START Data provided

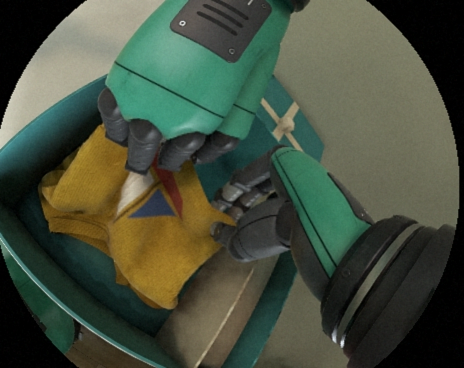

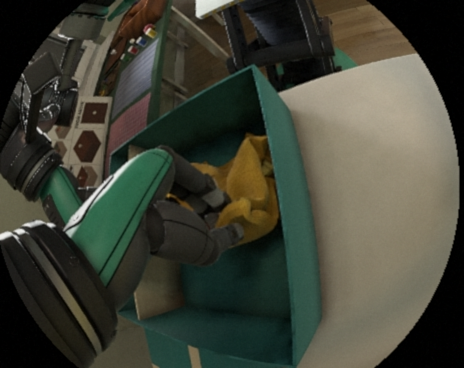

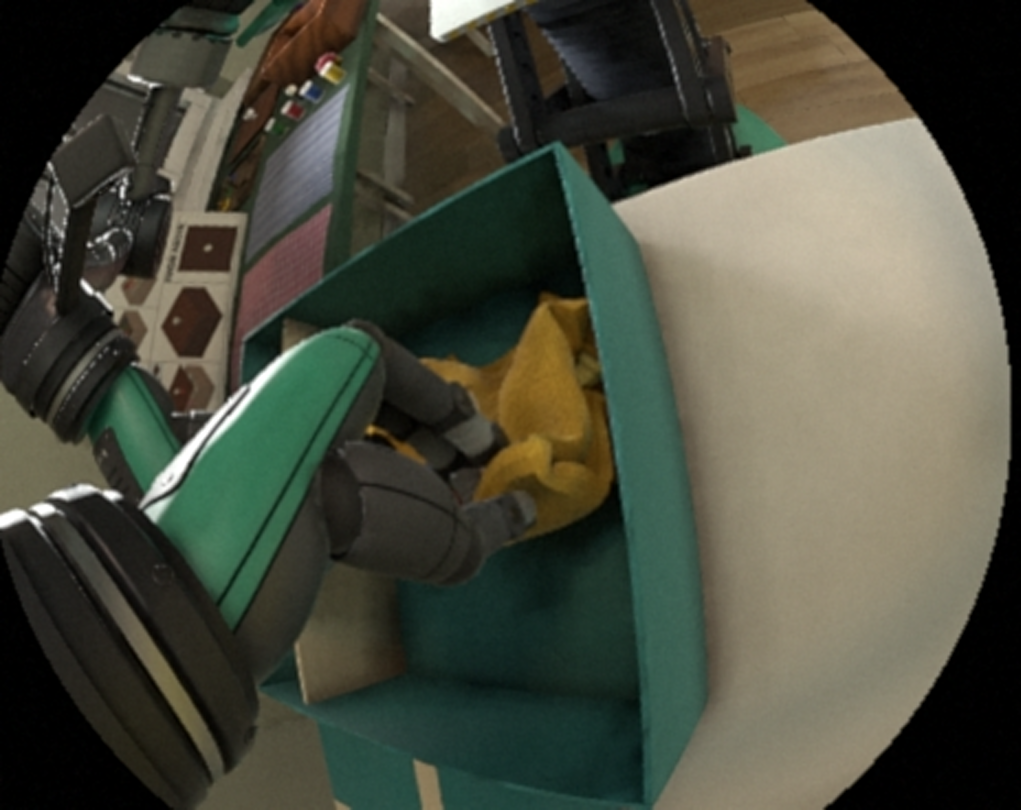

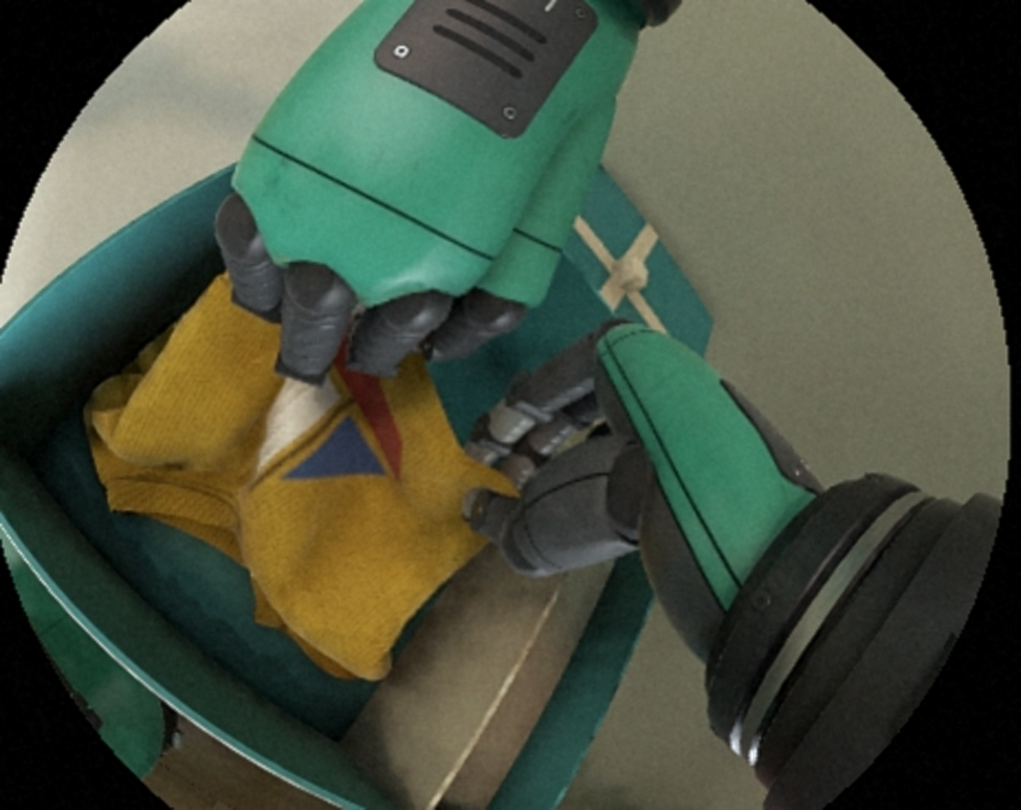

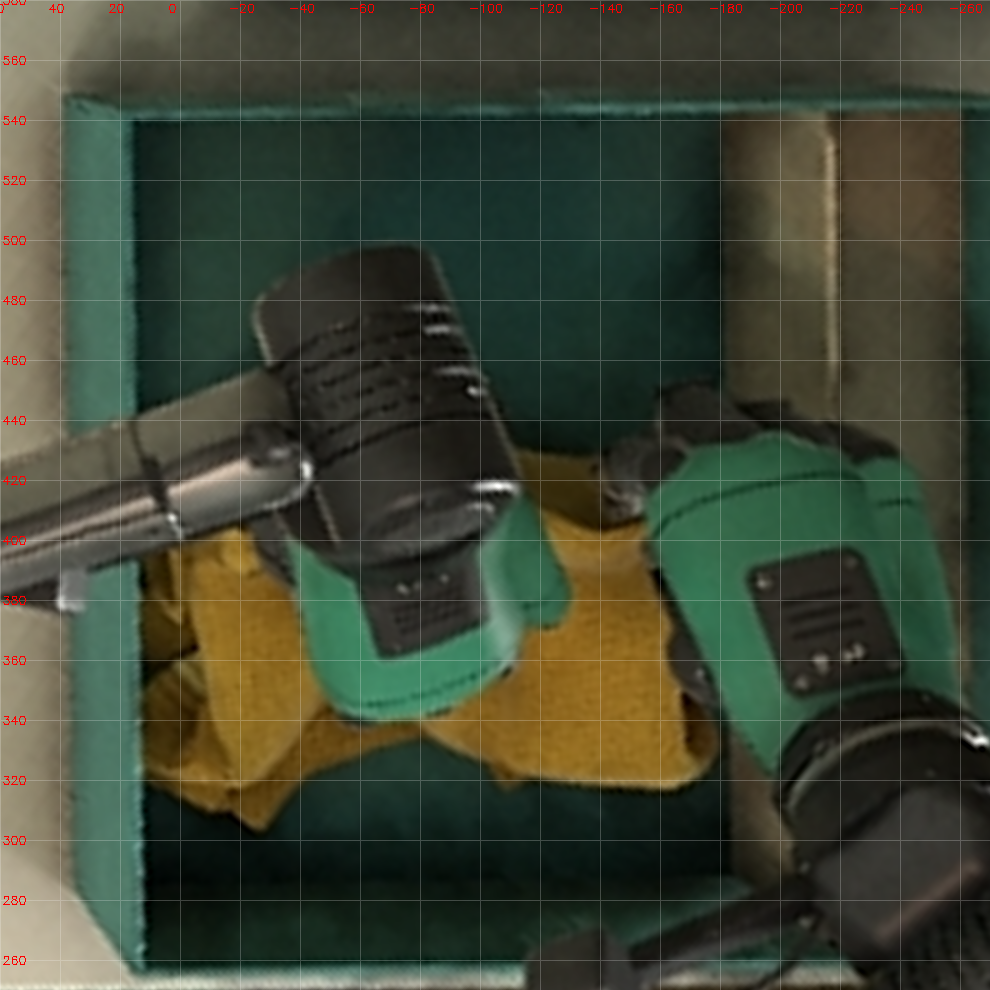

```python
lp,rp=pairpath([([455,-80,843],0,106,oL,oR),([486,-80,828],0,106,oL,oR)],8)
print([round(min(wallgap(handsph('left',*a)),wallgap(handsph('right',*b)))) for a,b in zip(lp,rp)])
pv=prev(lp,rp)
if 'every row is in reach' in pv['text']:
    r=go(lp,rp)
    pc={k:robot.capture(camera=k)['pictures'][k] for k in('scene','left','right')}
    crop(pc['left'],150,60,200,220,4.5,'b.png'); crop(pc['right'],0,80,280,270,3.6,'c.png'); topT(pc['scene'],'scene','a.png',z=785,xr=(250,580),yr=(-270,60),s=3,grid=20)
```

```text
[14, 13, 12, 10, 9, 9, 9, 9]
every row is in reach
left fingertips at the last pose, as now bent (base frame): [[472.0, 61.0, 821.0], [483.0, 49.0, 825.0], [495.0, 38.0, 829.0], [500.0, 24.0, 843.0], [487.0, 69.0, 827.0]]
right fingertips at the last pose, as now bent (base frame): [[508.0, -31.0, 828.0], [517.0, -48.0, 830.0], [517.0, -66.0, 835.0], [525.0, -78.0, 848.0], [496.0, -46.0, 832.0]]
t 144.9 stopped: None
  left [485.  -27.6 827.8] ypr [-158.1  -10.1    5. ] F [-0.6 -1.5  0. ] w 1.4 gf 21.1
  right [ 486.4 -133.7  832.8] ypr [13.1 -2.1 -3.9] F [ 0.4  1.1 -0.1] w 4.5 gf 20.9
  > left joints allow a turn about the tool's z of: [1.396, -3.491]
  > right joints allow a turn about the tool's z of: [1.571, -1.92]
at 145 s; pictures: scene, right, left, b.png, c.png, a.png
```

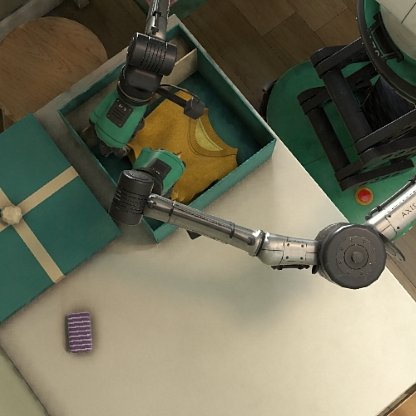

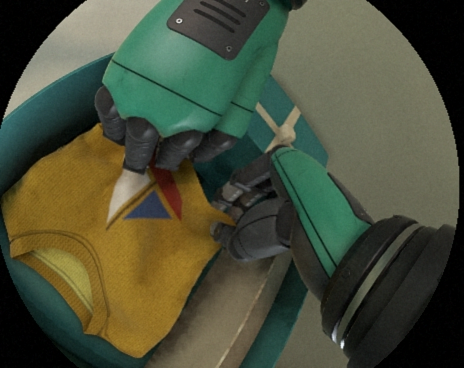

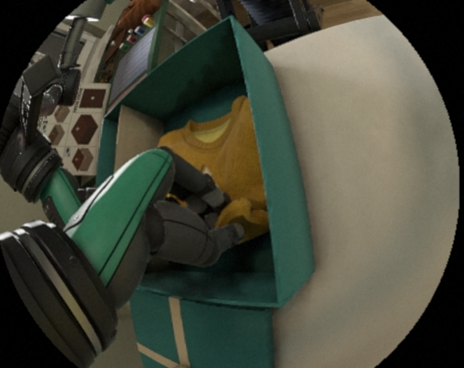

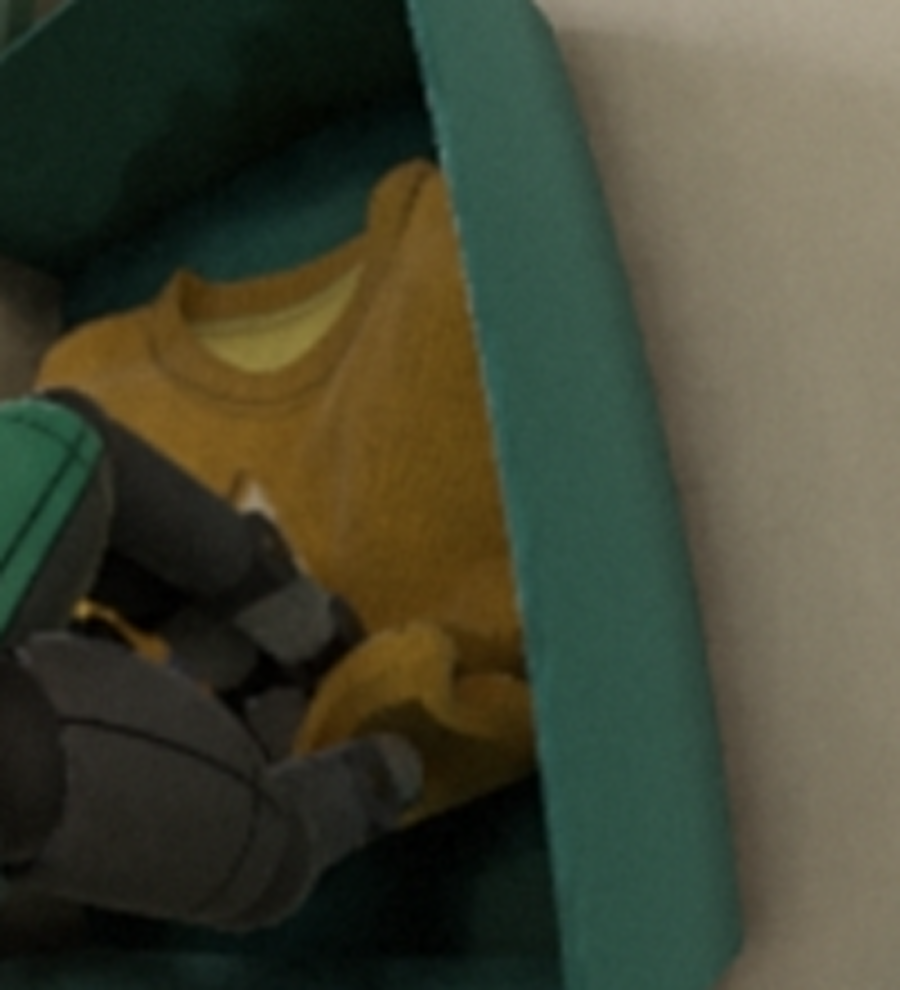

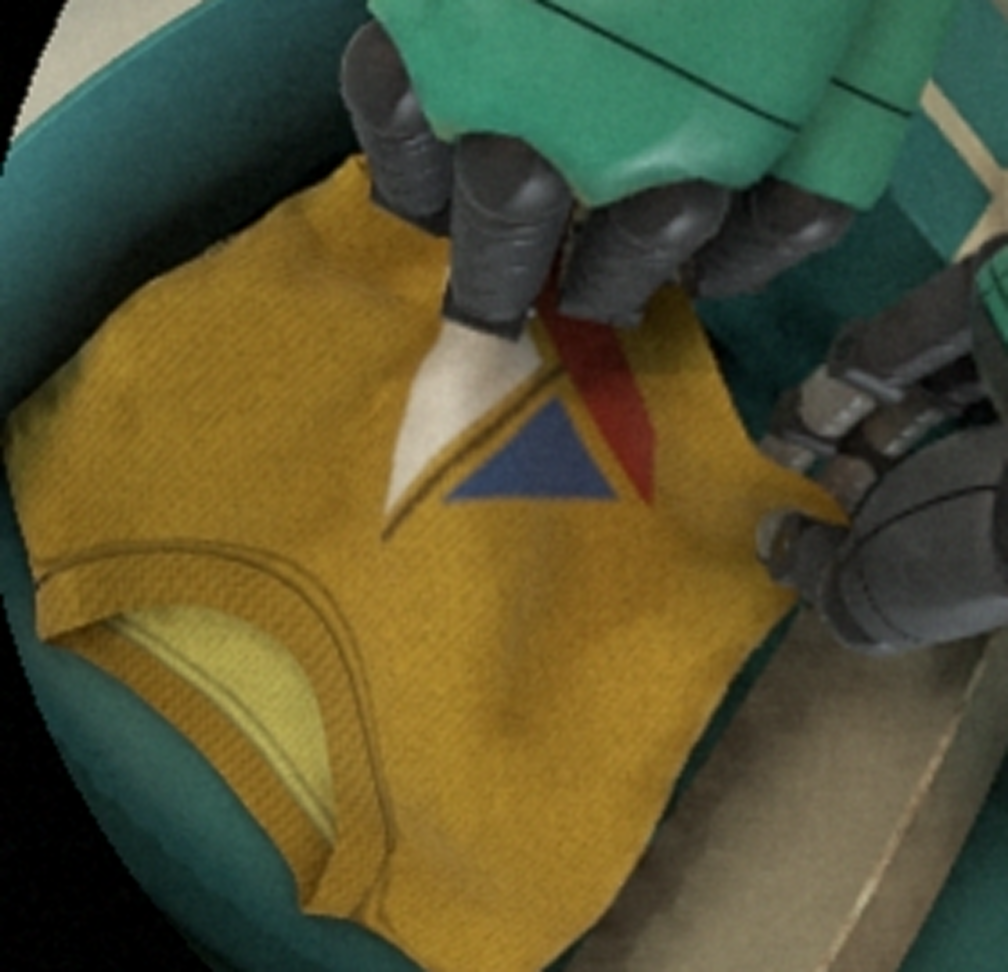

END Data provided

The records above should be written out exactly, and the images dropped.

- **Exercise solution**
```python
lp,rp=pairpath([([455,-80,843],0,106,oL,oR),([486,-80,828],0,106,oL,oR)],8)
print([round(min(wallgap(handsph('left',*a)),wallgap(handsph('right',*b)))) for a,b in zip(lp,rp)])
pv=prev(lp,rp)
if 'every row is in reach' in pv['text']:
    r=go(lp,rp)
    pc={k:robot.capture(camera=k)['pictures'][k] for k in('scene','left','right')}
    crop(pc['left'],150,60,200,220,4.5,'b.png'); crop(pc['right'],0,80,280,270,3.6,'c.png'); topT(pc['scene'],'scene','a.png',z=785,xr=(250,580),yr=(-270,60),s=3,grid=20)
```

```text
[14, 13, 12, 10, 9, 9, 9, 9]
every row is in reach
left fingertips at the last pose, as now bent (base frame): [[472.0, 61.0, 821.0], [483.0, 49.0, 825.0], [495.0, 38.0, 829.0], [500.0, 24.0, 843.0], [487.0, 69.0, 827.0]]
right fingertips at the last pose, as now bent (base frame): [[508.0, -31.0, 828.0], [517.0, -48.0, 830.0], [517.0, -66.0, 835.0], [525.0, -78.0, 848.0], [496.0, -46.0, 832.0]]
t 144.9 stopped: None
  left [485.  -27.6 827.8] ypr [-158.1  -10.1    5. ] F [-0.6 -1.5  0. ] w 1.4 gf 21.1
  right [ 486.4 -133.7  832.8] ypr [13.1 -2.1 -3.9] F [ 0.4  1.1 -0.1] w 4.5 gf 20.9
  > left joints allow a turn about the tool's z of: [1.396, -3.491]
  > right joints allow a turn about the tool's z of: [1.571, -1.92]
at 145 s; pictures: scene, right, left, b.png, c.png, a.png
```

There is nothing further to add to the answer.